A few weeks back, I mentioned Victor Davis Hanson’s The Second World Wars at the end of my review of Stalin’s War. One of the local library branches has it and I have since read it.
The Second World Wars is from 2017 and is 653 pages including the index. The subtitle is “How the first global conflict was fought and won.”
I have read a few other books by Hanson: A War Like No Other (his history of the Peloponnesian War), An Autumn of War (essays on 9-11 and War on Terror), Mexifornia, and his novel about Epaminondas, The End of Sparta. The Second World Wars is not a linear history. It is an examination of why the Allies won and the Axis did not.
This is not a book to read if you have little knowledge on World War 2. Again, John Keegan’s history is probably a good primer on the subject. Hanson divides the book into seven sections with each section divided into three to five chapters.
Ideas: War in a classical context; grievances, agendas, and methods; old, new, and strange alliances.
Air: air power revolution; From Poland to the Pacific; New Terrors from above.
Water: Ships and strategies; Atlantic to the Mediterranean; A Vast Ocean.
Earth: Primacy of infantry; soldiers and armies; Western and Eastern Wars for the continent; armies abroad; sieges.
Fire: Tanks and artillery.
People: Supreme command; warlords; workers; dead.
Ends: Why and what did the Allies win?
This is a big picture book that delves into details. Hanson deviates from some histories in that he thinks the strategic bombing campaign against Germany was critical in contrast to other books that viewed it as a waste of resources.
He repeatedly makes the point that Hitler, Mussolini, and Tojo/ Hirohito lacked strategic vision. He does go into a little that the Axis should have gone after Malta to secure supply lines to North Africa. I read How Hitler Could Have Won World War II by Bevin Alexander last year. Alexander had one counterfactual scenario of Italy and Germany taking Malta instead of Crete in early 1941. The Germans also establish a U-boat base at Dakar in Senegal to really hit British convoys. Meanwhile a main German-Italian effort pushes from Libya up to Iraq and Persia taking the oilfields that Hitler desperately needs. That also would have put Hitler in a better position for invasion of the Soviet Union. Both Hanson and Alexander make the case that for Hitler to win, don’t invade Russia.

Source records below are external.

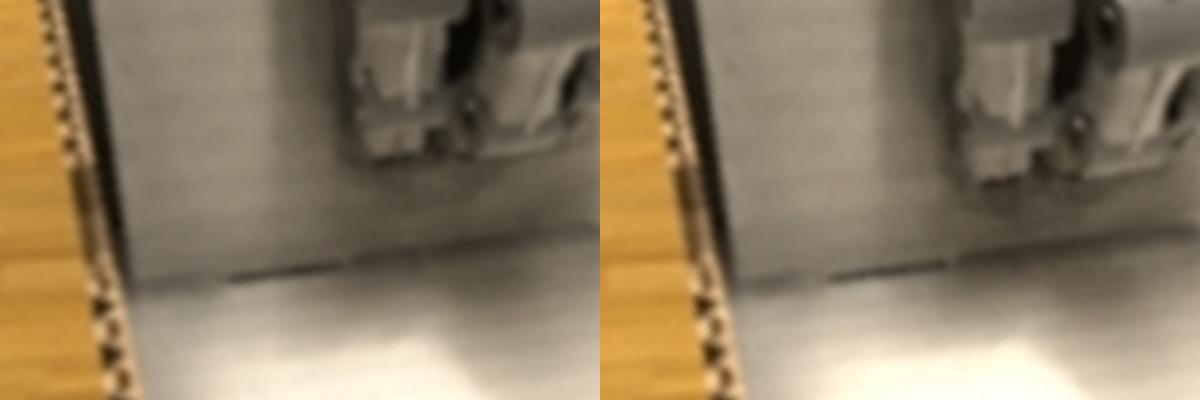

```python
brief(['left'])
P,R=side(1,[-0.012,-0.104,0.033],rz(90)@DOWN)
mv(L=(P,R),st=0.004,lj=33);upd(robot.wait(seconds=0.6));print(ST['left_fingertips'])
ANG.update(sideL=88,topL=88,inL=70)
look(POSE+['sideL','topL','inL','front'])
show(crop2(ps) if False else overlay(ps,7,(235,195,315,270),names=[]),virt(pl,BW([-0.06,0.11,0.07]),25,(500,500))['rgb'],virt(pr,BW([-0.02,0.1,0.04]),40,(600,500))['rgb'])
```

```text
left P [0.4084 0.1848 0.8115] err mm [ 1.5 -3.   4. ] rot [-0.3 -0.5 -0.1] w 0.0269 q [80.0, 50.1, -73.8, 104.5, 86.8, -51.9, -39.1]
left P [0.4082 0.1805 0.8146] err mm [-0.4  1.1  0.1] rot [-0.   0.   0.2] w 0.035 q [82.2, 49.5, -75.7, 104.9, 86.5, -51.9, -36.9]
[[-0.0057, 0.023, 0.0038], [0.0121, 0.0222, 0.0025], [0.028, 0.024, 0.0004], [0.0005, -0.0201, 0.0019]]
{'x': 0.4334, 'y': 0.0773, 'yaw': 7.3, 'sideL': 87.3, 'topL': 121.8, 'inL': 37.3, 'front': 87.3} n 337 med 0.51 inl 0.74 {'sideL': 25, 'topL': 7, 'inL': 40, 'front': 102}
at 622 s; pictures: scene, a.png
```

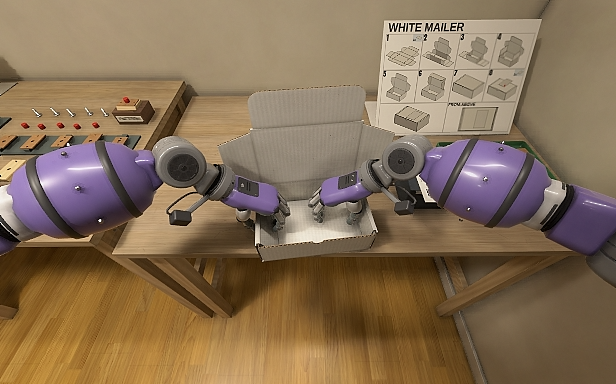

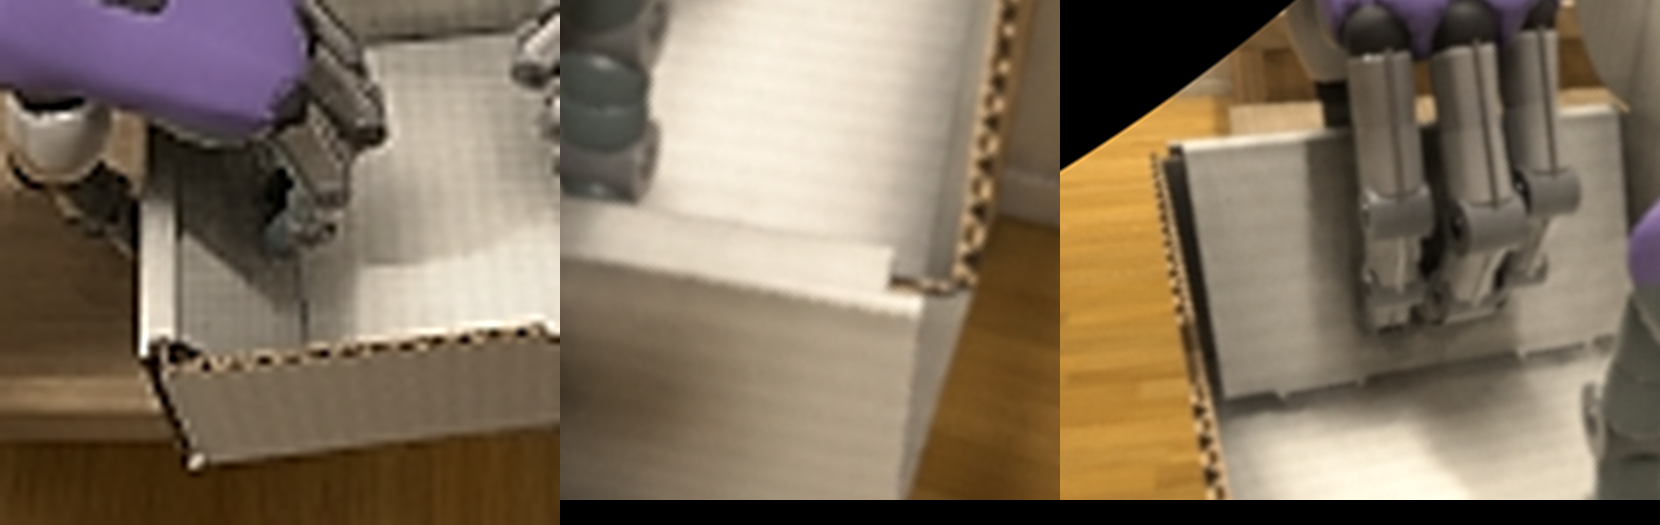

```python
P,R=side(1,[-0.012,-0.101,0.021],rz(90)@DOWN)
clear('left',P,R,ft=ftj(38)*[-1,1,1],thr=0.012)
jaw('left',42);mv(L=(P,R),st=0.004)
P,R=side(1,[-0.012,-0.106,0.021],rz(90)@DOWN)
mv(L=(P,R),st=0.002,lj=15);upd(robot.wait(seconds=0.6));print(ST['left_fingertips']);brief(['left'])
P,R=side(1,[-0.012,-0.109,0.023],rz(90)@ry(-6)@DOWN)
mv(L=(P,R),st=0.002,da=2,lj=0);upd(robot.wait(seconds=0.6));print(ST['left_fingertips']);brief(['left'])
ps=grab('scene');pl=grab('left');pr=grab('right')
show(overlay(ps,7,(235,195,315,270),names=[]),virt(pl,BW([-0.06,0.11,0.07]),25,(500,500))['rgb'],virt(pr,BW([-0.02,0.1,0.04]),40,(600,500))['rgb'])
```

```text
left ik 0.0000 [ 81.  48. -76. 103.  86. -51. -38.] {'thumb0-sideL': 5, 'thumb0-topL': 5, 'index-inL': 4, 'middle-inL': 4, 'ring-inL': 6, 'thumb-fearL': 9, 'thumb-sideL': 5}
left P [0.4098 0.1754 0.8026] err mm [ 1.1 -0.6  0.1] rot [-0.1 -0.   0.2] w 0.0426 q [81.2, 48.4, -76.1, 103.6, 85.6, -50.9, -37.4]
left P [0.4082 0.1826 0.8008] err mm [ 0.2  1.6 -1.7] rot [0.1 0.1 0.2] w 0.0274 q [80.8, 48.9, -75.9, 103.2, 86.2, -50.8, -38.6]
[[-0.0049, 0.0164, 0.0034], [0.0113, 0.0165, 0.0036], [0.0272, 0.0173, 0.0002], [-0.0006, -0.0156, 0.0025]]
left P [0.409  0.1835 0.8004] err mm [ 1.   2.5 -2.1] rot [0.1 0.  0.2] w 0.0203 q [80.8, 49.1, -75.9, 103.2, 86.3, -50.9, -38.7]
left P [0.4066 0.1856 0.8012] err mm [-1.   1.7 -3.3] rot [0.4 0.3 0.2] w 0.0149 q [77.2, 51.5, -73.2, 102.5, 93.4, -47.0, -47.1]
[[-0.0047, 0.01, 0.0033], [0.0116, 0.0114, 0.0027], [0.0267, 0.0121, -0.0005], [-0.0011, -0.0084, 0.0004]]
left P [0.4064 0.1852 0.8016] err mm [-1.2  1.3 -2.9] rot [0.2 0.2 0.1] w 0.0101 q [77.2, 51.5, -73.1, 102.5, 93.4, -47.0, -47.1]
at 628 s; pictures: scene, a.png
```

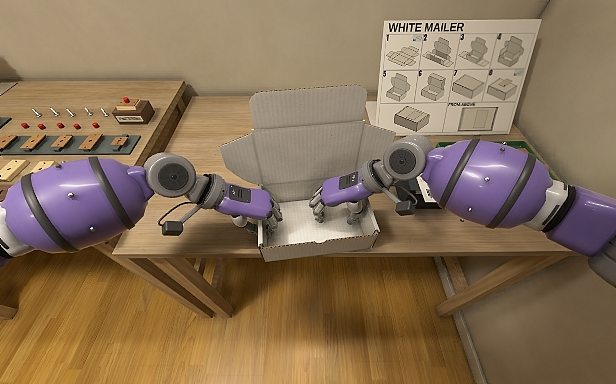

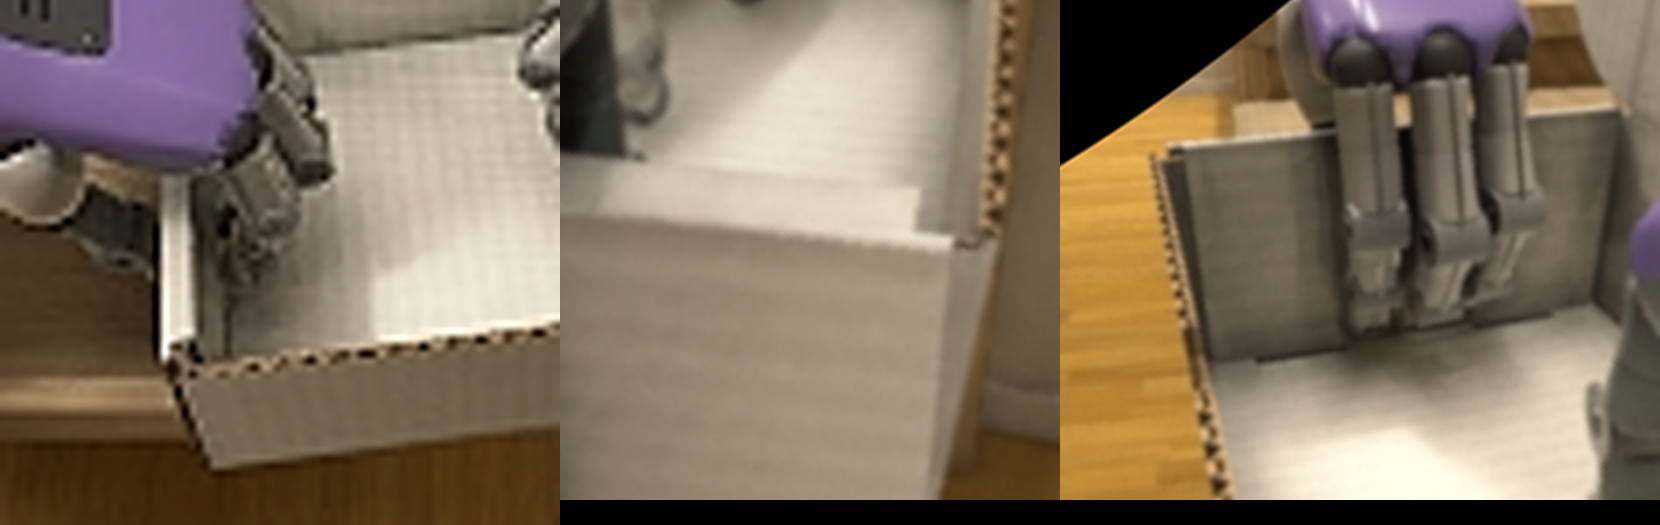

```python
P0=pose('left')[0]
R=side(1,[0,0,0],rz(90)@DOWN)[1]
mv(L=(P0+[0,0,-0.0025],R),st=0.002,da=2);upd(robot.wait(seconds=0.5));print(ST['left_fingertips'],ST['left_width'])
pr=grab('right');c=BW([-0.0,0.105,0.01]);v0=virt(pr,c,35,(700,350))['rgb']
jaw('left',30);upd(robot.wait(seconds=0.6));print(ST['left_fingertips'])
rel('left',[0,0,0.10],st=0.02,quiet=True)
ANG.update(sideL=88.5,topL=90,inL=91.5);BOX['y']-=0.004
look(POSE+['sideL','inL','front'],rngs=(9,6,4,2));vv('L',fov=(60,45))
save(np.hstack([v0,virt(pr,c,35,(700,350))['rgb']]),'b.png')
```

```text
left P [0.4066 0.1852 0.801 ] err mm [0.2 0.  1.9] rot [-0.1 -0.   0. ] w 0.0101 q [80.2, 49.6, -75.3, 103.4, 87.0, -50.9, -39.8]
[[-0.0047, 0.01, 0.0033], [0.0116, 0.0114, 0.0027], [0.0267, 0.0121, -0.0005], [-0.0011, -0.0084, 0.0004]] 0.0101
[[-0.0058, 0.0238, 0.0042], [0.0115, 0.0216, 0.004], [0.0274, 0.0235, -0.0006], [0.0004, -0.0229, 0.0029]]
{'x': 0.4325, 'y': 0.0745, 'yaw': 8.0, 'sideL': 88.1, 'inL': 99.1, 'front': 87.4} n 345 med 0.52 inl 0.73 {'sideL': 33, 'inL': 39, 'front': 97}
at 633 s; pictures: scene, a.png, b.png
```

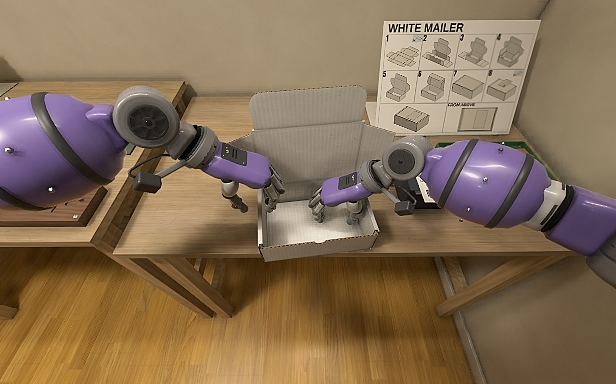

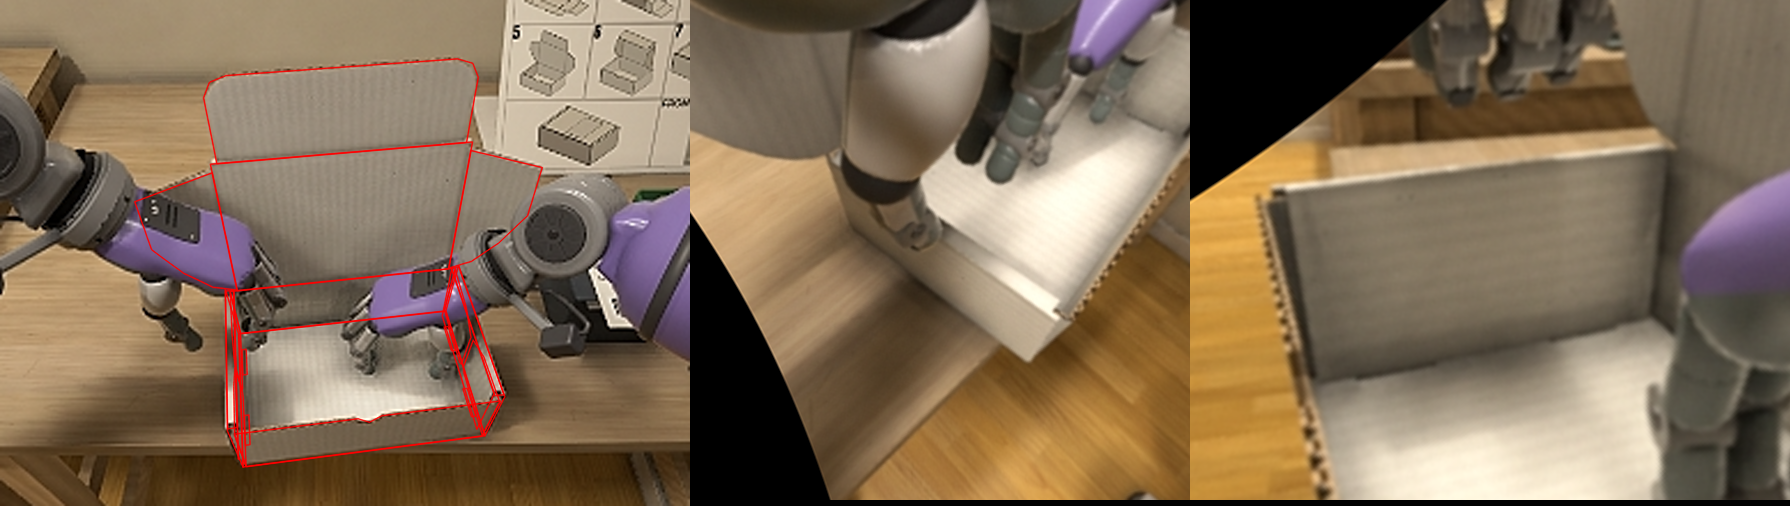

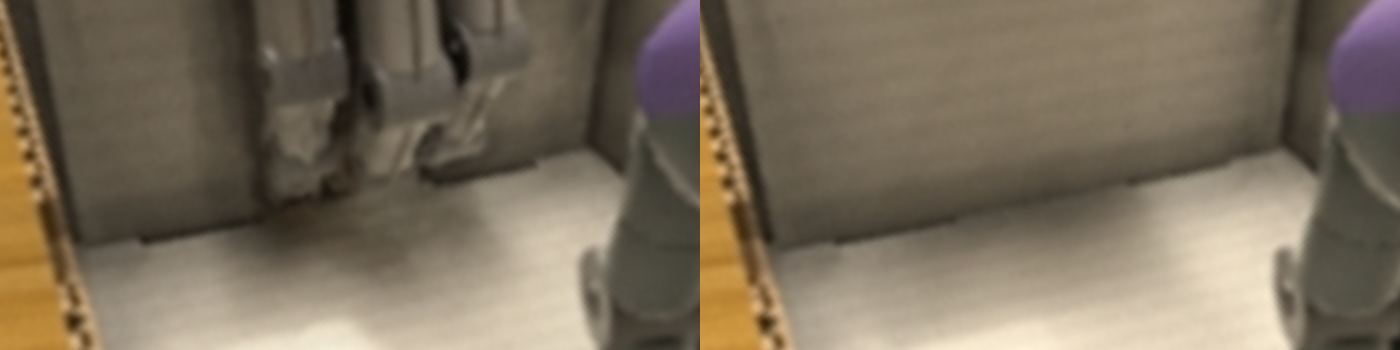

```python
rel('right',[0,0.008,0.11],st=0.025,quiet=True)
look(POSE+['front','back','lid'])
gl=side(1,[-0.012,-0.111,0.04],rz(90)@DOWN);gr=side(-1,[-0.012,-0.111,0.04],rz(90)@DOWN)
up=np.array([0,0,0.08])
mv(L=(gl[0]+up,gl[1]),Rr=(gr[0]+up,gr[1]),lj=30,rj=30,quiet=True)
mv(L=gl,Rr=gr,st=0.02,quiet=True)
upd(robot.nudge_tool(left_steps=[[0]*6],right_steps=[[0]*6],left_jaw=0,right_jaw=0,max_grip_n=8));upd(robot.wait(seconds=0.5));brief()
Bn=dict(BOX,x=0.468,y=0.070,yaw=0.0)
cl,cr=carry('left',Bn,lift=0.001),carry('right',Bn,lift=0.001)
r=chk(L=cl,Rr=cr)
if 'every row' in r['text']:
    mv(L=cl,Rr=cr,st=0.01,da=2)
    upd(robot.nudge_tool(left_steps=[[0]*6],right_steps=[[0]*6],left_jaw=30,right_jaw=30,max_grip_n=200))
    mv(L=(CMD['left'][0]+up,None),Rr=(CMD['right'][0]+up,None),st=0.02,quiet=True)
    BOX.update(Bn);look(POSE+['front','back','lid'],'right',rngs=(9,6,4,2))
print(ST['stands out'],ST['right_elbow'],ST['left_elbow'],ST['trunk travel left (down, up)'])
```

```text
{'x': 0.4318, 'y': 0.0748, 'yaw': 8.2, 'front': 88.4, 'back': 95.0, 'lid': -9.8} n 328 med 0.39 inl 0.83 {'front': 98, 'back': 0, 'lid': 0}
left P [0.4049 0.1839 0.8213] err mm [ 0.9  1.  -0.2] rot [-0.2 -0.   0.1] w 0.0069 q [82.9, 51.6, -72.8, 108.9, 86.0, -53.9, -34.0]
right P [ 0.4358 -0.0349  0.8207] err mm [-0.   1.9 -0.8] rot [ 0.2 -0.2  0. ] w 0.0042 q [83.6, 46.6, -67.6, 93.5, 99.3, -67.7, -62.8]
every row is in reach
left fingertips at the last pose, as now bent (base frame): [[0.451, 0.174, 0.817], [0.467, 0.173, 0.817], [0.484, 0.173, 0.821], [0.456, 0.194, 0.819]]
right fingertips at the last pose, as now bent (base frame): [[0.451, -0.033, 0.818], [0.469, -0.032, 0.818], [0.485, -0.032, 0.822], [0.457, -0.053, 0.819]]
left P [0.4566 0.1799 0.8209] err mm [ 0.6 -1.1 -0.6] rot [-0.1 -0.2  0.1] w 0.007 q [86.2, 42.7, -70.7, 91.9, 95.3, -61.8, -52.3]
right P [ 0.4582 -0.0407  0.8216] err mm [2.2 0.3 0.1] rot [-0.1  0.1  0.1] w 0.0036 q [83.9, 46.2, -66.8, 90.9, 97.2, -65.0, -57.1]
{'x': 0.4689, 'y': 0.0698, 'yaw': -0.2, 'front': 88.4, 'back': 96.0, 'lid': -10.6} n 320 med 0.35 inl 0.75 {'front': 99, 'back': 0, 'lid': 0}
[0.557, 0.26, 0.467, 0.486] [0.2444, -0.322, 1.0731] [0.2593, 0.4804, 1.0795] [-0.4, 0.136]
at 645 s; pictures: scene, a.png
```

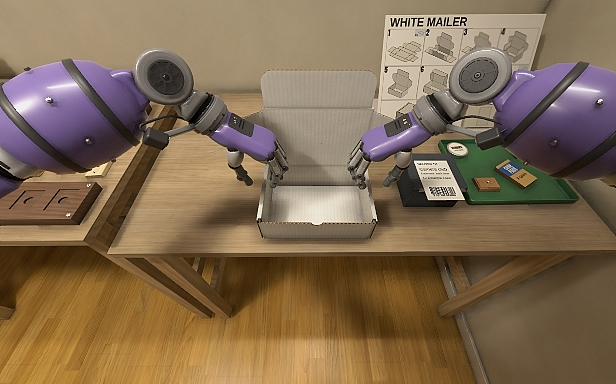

Hanson does not think too much of German Gen. Walter Model who was something of a defensive genius preventing collapse at the Rzhev salient in 1942.
Hanson spends more time on the European portion of the war. I found the chapter on siege of special interest as he points out most sieges did not make any big difference to the course of wars. Stalingrad of course being the exception.
An interesting chapter was on casualties where he breaks down percentages of loss per nation. Poland and Yugoslavia took the biggest hits in terms of percentage loss.
This is an interesting book on WW2. Like I said, this is not for someone ignorant on the linear history. This is definitely a book of inside baseball on military history.